Back in my early 20s, when I was just out of college, I had this notion that I didn’t like children, or at least wasn’t comfortable with them.
Then, one day as I was walking home from work, I realized this made no sense. No one ever says “I like adults” or “I don’t like adults.” There are adults I like, and adults I don’t like. Of course the same is true for kids, who are no more a single monolithic group than their parents. There was no reason I should like children as a nameless, faceless group. But there was every reason to expect that I would like at least some of the individual, specific kids I met. Kids are individuals, after all, and it was my own foolishness that let me–who’d only been an adult a few years myself–forget that. I’ve done my best not to forget it again.
So, when I hear someone say an individual kid–or adult–is annoying them, I have some sympathy. But when I hear someone say, “I don’t like children,” I don’t have sympathy anymore. What, all of them? Just because they’re children? As if that’s the only thing that defines each of them?
Besides, just think how we’d look at someone who decided they wanted to be “old person free” or “woman free” or “non-white free.” We know that sort of deliberate discrimination is harmful and hateful and at times illegal. Why is being “child free” considered somehow more acceptable? (And again, this isn’t an issue of not bearing children–note that I don’t have kids myself–this is an issue of trying to kick children out of the bit of our society one lives in.)
But I digress.
The point I was aiming for is that when I see children written badly in fiction, it’s often because the author seems to go for the generic: the character is A Child, rather than a specific child. When we write characters, we’re writing individuals–no matter what their age.

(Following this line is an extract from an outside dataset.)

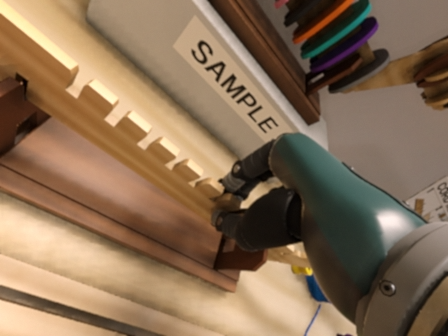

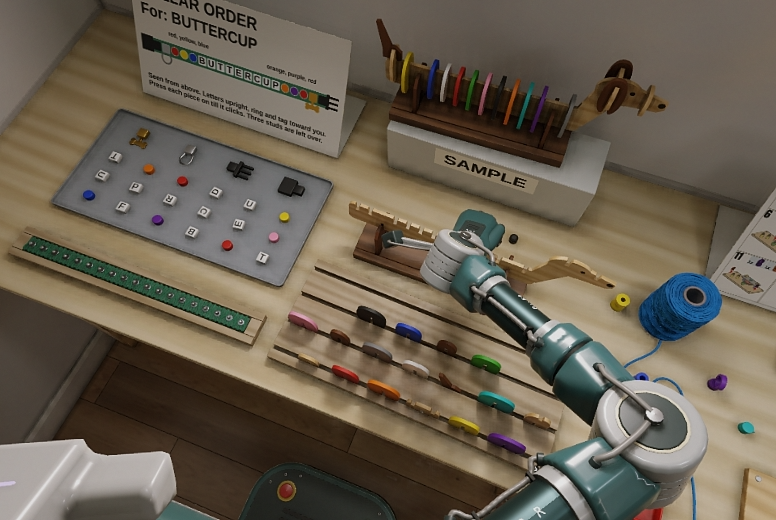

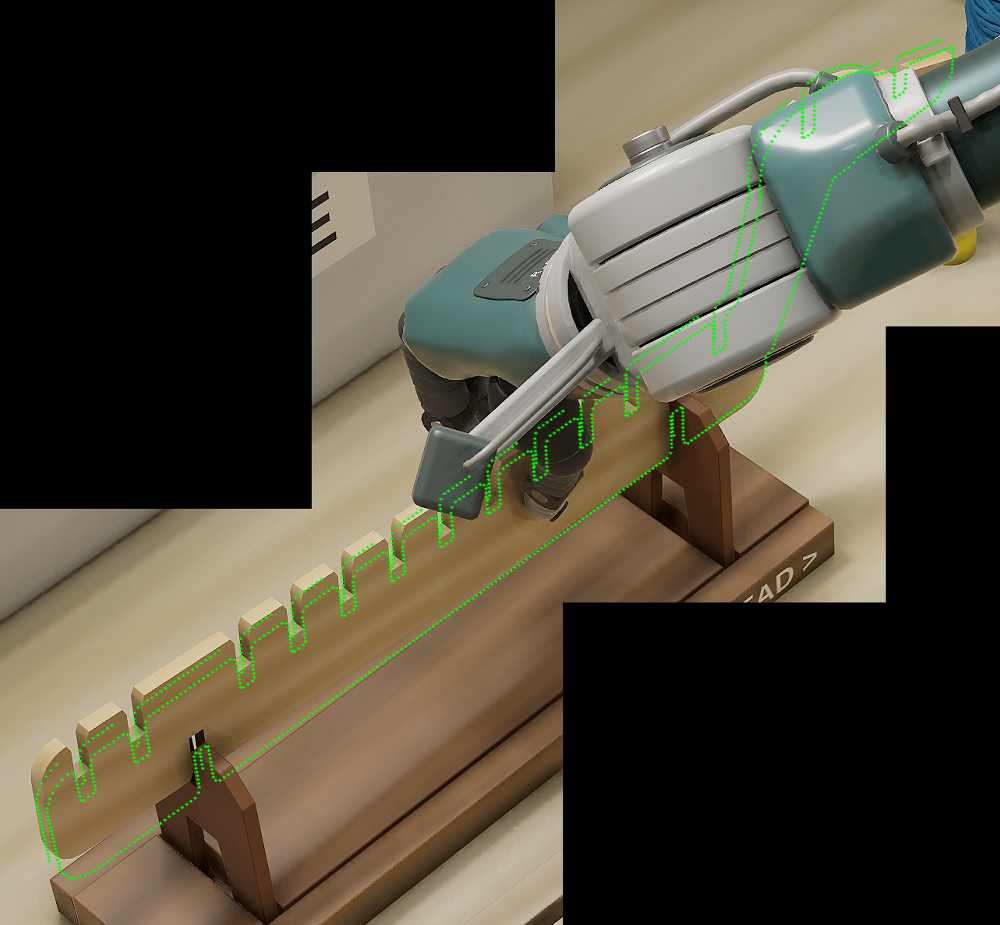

I remember critiquing a story once about a small child lost in a mall. The kid was somewhat generic to start, and I remember that the critique group had questions about that. How did she feel about being lost? we wanted to know. I don’t remember the specific suggestions we made, but thinking about it now I wonder: Was this kid excited or frightened at being lost? Did she go screaming for a grownup? Look for a corner she might hide in? Was she glad to be lost–tired of always having someone holding her hand–and determined to make the most of her new-found freedom? Was she frightened at first, then distracted by an ice-cream stand? Did she decide to run screeching up and down the escalator, simply because her Mom never let her do that and now she could?
Even in the smallest incident, there are a million ways a kid can react. Kids are individuals. They don’t all have the same desires, or the same fears, any more than adults do.
It also helps, when writing a kids, if you can remember being a kid–remember what it felt like, from inside. (Teen writers definitely have an advantage here!) Memories of being 5, or 10, or 15 do fade with time, which is why being around kids can be useful for those of us beyond our teens and twenties. Not so we can copy what we observe directly onto the page, but as an aid to memory–being with kids reminds one of what being a kid felt like.
Somehow, we have to get inside our characters’ heads, no matter what age they are.
And it’s all about the specific details, just like everything else in writing.